Consistent with the robust viremia (Fig. 5A), spleen tissue titers reached ~6–9 log10CCID50/g at 2–3 dpi (Fig. 5D). Similar levels were seen in brains (Fig. 5E); however, 4G4 staining illustrated that brain cells were not infected (Fig. 5F). Viremia and brain titers correlated strongly (Supplementary Fig. 8B), arguing that the brain titers (Fig. 5E) likely arose from virus in the blood vessels of the brain.
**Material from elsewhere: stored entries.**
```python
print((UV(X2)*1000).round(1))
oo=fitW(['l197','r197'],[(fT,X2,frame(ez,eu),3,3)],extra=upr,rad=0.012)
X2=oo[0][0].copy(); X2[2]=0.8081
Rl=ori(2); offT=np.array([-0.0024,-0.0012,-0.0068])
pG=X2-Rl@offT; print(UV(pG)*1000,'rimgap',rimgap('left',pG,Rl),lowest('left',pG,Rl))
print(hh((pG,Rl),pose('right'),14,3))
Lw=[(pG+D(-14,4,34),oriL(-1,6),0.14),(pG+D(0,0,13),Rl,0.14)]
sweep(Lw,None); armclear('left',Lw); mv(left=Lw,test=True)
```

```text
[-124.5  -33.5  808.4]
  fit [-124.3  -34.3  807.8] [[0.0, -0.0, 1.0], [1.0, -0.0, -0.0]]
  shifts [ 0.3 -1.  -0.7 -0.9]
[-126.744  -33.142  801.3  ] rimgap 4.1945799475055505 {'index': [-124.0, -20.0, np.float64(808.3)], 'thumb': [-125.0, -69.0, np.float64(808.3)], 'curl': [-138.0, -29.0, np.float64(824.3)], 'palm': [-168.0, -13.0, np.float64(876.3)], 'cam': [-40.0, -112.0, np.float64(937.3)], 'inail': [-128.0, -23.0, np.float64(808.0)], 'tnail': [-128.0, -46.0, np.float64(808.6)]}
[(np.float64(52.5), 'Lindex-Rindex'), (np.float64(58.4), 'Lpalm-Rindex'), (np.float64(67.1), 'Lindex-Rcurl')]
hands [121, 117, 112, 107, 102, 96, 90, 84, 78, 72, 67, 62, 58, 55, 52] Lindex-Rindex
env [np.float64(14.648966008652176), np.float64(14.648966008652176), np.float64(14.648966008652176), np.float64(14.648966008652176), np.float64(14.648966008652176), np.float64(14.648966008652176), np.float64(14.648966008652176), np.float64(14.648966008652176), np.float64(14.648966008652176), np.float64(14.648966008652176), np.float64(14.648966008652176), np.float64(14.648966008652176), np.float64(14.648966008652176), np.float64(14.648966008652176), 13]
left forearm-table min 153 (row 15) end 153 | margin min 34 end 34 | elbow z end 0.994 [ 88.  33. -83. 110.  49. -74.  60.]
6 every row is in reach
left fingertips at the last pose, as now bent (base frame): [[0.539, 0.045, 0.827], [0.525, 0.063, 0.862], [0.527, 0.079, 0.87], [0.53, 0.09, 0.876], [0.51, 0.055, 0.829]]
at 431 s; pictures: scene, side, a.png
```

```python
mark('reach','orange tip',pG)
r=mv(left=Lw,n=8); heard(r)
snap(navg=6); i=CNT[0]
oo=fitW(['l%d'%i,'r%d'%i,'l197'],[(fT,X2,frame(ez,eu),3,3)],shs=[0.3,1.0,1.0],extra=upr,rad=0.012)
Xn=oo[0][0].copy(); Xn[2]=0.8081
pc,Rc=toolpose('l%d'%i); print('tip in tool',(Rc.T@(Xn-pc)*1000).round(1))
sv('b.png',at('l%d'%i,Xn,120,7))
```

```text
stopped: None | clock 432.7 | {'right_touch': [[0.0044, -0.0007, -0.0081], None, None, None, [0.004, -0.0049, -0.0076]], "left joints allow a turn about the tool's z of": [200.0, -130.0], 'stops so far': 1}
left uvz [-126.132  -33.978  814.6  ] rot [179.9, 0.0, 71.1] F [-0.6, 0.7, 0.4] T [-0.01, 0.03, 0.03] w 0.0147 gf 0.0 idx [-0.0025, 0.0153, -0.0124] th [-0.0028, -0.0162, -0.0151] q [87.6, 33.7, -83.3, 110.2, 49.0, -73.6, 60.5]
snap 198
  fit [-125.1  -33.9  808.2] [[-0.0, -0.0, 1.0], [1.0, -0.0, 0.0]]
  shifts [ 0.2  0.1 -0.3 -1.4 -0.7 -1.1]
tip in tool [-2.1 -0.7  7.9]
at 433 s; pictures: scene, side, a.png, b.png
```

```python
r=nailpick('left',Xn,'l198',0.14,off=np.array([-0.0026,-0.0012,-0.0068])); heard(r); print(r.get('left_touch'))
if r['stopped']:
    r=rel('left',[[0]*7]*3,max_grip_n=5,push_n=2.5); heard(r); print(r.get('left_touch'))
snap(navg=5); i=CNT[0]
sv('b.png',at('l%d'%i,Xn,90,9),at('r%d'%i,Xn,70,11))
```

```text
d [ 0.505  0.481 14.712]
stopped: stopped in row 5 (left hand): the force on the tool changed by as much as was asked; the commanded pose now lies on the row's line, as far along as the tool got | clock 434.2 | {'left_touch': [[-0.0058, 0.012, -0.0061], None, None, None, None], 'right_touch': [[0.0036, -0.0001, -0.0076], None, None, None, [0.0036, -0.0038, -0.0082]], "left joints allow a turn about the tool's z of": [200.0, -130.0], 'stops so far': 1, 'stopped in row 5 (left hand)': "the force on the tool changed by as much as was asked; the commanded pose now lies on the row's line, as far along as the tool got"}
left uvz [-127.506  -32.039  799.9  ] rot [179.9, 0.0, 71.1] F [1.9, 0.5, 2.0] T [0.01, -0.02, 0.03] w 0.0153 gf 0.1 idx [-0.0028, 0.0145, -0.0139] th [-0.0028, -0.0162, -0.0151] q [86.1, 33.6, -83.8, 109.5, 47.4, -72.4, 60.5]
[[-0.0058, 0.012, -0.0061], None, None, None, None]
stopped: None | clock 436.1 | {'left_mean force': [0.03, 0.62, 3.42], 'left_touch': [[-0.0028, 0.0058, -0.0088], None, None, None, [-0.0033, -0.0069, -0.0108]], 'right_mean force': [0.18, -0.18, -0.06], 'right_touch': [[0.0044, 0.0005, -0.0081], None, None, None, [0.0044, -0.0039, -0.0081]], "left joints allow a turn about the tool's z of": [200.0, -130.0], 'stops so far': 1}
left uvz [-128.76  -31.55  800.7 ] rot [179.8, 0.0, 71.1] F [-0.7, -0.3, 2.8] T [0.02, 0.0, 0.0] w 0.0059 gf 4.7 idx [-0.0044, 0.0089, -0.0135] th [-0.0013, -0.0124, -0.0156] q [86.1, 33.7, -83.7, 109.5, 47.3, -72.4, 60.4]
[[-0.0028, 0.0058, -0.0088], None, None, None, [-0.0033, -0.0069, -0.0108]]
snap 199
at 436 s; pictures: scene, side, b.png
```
Interestingly, anti-flavivirus NS1 antibody staining was clearly present in blood vessels (Fig. 5G, H), with extracellular JEV NS1 also found in serum of JEV patients56. Secreted NS1 from JEV-infected cells is reported to increase vascular leakage and may contribute to mortality57, although overt vascular leakage of NS1 was not evident in IHC, with lack of type I IFN signaling potentially involved58,59. Neither apoptosis (Supplementary Fig. 8C), nor significantly increased staining for reactive astrocytes (Supplementary Fig. 5, Ifnar−/−) was apparent for the brains of JEV-infected Ifnar−/− mice. Therefore, Ifnar−/− mice infected with JEV or MVEV represent a model of lethal viremia without viral neuroinvasion.

JEV causes severe histological lesions in C57BL/6J and Irf7−/− mouse brains

H&E staining of JEV-infected mouse brains revealed a series of histopathological lesions, predominantly neuronal degeneration with pyknotic nuclei (often associated with apoptosis), neuronal vacuolation, perivascular cuffing, leukocyte infiltrates, hemorrhage, meningitis and microgliosis (Fig. 6A). IHC for the microglial marker, Iba1, confirmed the presence of microgliosis (Fig. 6B).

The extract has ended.